The focus of Design Iterations is to explore and use iterative approaches to design. This means instead of a traditional approach to design and problem solving – identifying requirements, developing a single solution and implementing it in that order, we take a more cyclic approach, analyzing the solutions designed and how they work in relation to the designer’s end goal, then revising and redesigning to create a new “iteration” of a piece of design. Through this process, designers can learn more about the requirements and what will be needed in their solution through the process of designing itself.
One example of an iterative approach to design and development is the Agile approach. Whereas a traditional “waterfall” approach to a project goes through individual stages of design never to return, taking an iterative approach revisits each stage of development in a cycle as different iterations of the product are realized. Through designing and developing solutions, designers can discover additional problems and solutions that may be more effective than if they kept to a single development cycle.

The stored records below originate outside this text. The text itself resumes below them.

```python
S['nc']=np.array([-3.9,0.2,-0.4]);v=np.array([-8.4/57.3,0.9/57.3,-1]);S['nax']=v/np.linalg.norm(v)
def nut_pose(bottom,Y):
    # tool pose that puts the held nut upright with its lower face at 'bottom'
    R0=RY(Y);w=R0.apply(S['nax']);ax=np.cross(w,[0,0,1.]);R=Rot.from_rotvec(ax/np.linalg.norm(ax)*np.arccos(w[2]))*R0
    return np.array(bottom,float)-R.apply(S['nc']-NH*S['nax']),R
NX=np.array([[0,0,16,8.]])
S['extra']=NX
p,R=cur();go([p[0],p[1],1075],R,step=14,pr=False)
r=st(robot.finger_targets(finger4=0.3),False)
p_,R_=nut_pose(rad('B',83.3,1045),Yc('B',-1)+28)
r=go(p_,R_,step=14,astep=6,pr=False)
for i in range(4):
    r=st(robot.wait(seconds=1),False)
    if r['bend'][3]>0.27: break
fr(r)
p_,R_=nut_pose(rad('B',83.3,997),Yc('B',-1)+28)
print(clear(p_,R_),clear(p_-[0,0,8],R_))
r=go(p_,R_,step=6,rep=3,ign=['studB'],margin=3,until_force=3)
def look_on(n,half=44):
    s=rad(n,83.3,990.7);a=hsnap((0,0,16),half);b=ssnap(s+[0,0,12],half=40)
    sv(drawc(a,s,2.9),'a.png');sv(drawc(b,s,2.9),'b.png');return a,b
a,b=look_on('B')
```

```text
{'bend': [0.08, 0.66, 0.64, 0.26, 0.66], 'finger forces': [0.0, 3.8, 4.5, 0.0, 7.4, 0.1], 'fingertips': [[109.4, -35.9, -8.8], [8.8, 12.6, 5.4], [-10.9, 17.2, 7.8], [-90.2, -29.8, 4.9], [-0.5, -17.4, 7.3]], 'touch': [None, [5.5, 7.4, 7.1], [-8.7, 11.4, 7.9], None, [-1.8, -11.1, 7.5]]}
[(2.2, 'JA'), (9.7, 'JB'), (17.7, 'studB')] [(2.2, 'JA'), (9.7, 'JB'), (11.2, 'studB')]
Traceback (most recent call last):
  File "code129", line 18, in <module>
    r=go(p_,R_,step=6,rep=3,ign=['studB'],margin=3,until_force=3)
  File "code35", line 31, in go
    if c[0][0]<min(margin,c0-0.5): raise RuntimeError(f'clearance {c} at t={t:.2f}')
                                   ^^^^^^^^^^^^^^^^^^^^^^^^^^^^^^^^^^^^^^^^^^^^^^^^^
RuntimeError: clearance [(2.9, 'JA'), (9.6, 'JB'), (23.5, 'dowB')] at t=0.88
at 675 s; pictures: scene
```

Another illustrated iterative approach is “scrum”, intended as a framework for management of project development (using iterations):
This example approach also demonstrates the repetition in iterative design, that the process of redesigning and identifying any new problems should be repeated until the product is of a desirable standard for the designer and client.
These are rather specific methods of iterative design, which will be taken into account in my approach to the upcoming unit. My work will likely go through several versions and redesigns before being finally deployed in the public space where it will be displayed.